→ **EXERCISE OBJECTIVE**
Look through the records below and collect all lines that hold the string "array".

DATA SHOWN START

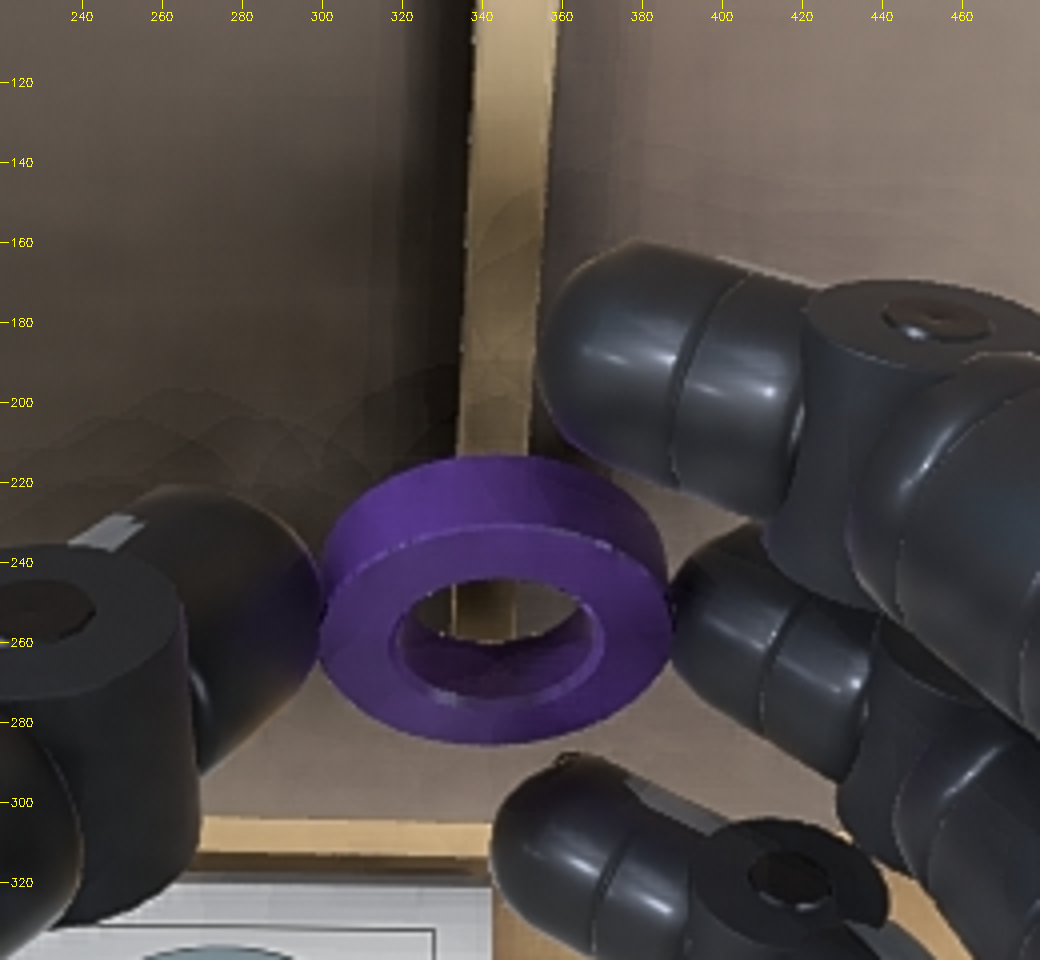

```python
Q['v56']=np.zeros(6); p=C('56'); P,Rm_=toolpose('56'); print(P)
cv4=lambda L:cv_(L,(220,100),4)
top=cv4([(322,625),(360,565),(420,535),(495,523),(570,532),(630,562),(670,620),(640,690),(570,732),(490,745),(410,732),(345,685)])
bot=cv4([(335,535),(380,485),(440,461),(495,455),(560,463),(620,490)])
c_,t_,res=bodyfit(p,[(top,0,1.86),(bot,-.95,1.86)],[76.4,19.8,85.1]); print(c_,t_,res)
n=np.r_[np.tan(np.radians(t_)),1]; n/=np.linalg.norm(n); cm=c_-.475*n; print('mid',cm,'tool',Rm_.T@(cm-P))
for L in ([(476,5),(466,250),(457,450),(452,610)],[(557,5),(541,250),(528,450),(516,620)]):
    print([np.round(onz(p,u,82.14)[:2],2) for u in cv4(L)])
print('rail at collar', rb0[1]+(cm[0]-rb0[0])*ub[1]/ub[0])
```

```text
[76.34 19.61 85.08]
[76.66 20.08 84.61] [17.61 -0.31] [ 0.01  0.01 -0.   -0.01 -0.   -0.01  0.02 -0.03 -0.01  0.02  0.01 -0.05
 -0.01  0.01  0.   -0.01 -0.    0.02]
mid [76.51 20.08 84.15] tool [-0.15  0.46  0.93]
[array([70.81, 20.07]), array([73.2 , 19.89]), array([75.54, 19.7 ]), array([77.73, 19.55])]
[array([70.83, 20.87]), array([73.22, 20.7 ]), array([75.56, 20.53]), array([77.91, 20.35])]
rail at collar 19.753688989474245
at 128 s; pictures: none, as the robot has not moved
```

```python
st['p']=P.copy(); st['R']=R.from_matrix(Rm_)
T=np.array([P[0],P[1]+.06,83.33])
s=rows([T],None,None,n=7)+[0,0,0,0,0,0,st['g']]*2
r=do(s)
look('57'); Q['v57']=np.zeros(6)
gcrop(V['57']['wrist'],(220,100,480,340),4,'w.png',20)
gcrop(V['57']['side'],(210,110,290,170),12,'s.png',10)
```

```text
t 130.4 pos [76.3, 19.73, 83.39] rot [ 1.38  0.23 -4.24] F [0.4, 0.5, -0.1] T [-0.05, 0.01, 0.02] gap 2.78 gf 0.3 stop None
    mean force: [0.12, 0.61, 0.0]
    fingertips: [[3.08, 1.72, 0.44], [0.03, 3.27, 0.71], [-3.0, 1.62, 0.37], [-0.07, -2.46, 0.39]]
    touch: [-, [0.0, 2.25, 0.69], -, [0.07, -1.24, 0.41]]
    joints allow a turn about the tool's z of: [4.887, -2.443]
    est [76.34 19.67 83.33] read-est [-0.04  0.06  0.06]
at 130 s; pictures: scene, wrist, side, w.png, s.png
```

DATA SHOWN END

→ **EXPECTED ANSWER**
[array([70.81, 20.07]), array([73.2 , 19.89]), array([75.54, 19.7 ]), array([77.73, 19.55])]
[array([70.83, 20.87]), array([73.22, 20.7 ]), array([75.56, 20.53]), array([77.91, 20.35])]
T=np.array([P[0],P[1]+.06,83.33])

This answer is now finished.